Please... before blowing off my suggestion, please consider my logic.

First, let me explain what TIME-WAIT means... TCP is considered a "reliable" protocol. That means that every time something is sent, an "ACK" response is sent to notify the remote side that the data was received. If no ACK arrives, the data is resent. This guarantees that data is either received, or you get an error (or time out). You'll always know whether data is received or not, and that's the goal of a reliable protocol.

The problem comes at the end of a session. When the socket is closed, you send a FIN (for "finished") packet to the remote side. Likewise, it sends you a FIN packet. That's how you know the session is closed. You respond with an ACK so the remote side knows you received the FIN.
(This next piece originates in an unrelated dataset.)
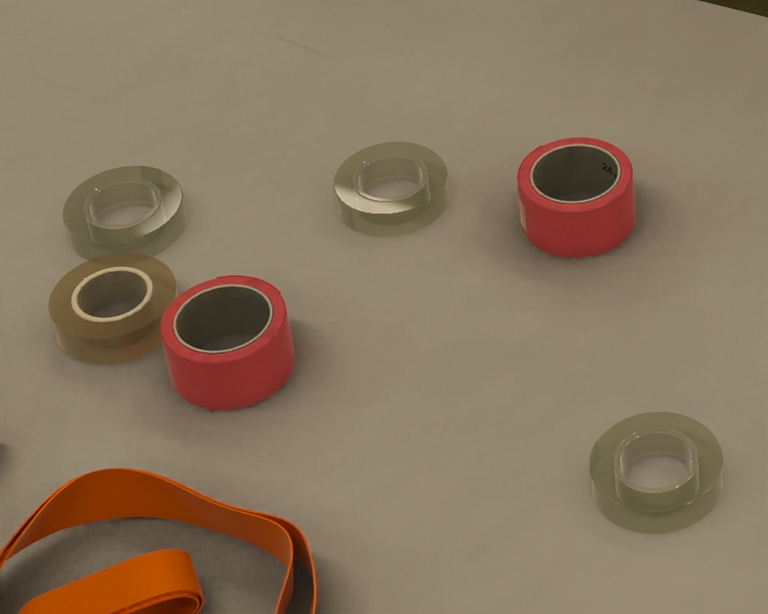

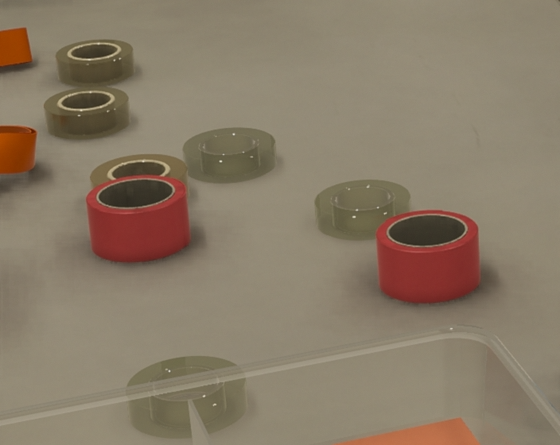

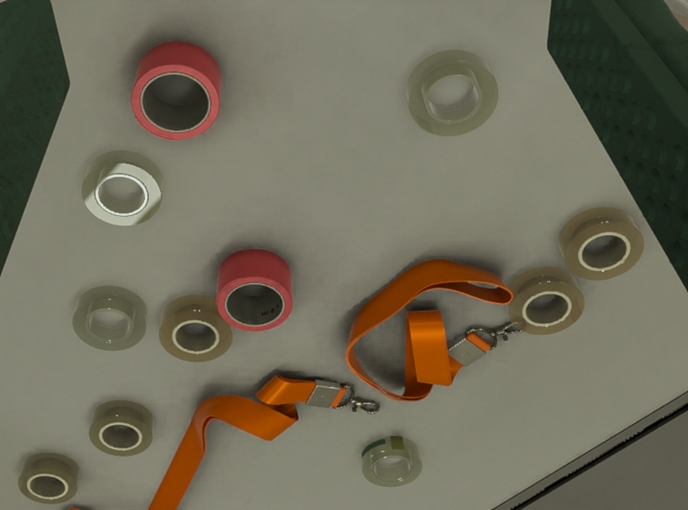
What happens if that final ACK gets lost in the network? You never send an ACK in response to an ACK (that would create an endless loop!). So you never know if that ACK was received. If the network is flaky and drops your ACK packet, the remote side will eventually re-send the FIN. So you need to be ready to acknowledge the repeated FIN, otherwise the remote side could get stuck in a never-ending loop of sending FIN... etc.
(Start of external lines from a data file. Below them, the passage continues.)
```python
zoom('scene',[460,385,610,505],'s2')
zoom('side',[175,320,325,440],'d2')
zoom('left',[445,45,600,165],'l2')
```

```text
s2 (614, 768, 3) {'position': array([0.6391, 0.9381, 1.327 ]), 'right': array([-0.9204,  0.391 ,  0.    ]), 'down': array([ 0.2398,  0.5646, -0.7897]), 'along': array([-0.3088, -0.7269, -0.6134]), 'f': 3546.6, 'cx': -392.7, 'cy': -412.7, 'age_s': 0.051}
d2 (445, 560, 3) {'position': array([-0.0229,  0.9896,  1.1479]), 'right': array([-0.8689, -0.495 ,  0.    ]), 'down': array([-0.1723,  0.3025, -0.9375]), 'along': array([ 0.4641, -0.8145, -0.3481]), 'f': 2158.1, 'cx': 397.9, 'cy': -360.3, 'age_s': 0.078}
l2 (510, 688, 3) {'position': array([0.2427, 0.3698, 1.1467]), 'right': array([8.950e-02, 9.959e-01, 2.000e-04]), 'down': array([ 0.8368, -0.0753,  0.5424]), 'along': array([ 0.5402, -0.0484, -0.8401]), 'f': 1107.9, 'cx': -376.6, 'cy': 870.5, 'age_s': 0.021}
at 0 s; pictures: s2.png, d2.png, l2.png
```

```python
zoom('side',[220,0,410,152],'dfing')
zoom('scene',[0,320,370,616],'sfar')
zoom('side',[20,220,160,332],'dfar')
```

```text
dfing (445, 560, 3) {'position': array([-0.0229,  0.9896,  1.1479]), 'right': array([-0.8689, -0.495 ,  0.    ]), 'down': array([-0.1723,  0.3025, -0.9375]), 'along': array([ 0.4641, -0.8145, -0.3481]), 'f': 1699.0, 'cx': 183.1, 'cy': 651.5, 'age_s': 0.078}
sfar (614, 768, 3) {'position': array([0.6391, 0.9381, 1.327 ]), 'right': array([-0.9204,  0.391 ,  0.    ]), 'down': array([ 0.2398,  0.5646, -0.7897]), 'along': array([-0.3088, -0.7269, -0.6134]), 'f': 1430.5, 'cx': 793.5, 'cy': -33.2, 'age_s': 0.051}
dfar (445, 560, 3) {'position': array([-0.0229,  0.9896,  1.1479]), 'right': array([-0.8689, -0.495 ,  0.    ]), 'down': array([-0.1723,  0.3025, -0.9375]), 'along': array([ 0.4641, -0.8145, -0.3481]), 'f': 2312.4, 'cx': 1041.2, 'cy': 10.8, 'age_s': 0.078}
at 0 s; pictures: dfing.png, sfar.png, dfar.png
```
TIME-WAIT state is the state where the socket is sitting and waiting "just in case" that ACK got lost. It waits a long enough time (2 mins by default) that if there's going to be a re-send of the FIN, it will have already received it...
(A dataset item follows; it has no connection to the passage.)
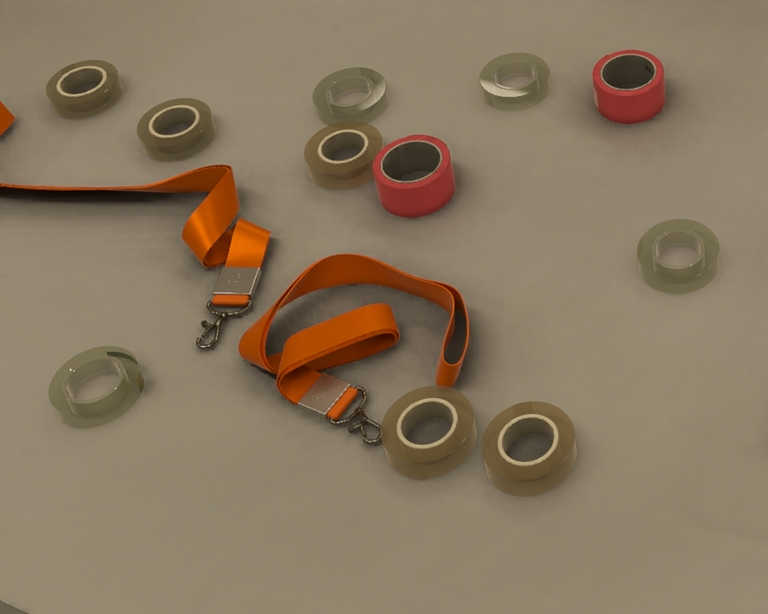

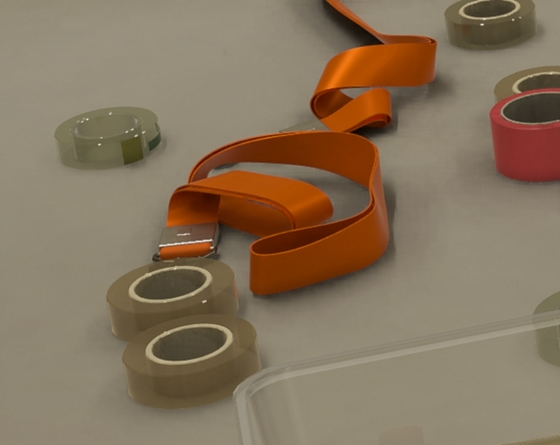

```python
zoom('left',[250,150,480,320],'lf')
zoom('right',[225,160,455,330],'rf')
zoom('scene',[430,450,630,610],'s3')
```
So that's what TIME-WAIT is... it's waiting "just in case" that FIN is re-sent, and it has to send a new ACK.

Since you say it's idle, it's obviously not receiving any FIN packets. It's just sitting there... so you're not really waiting for any sort of network events, and there's no network errors keeping it alive. It's just sitting and waiting for the timeout when it knows that there's no second FIN coming...

The default "time wait timeout" value is 120 seconds (2 mins) which should be adequate for any situation. However, IBM provides the option to change this, so you can make the timeout value higher or lower.

That's why my first suggestion to Carl was to prompt the CHGTCPA command and see the value set there for the "time wait timeout".

However, on my box (V5R4) the maximum value for the timeout is 14400 seconds, which is only 4 hours. Carl's message suggests that TCP connections are lingering for even more than 4 hours... which shouldn't be possible. There's no way to misconfigure something in your network settings to make it stay open for days.

That makes me think that something is "corrupt" in the software (IBM supplied) that handles TCP/IP. If the timeout value is stored in an integer, and somehow an extra bit got flipped in that integer, the corruption could cause the timeout value to be a very long time indeed -- and that would perfectly explain Carl's problem.

So my second suggestion was to IPL the computer. (Though, actually ending/restarting TCPIP should work just as well). This would reset the software values, and therefore hopefully fix the problem.

If that didn't fix the problem, it suggests that the corruption isn't just in main storage, but is also in auxiliary storage, since it's been reloaded after an IPL. So in that case, you'd want to run a RCLSTG to fix the problem. The programs that IBM provides as part of the operating system ARE stored on disk, after all. As are the configuration values.

I *have* run into this problem before. The last time I ran into it, an IPL fixed the problem.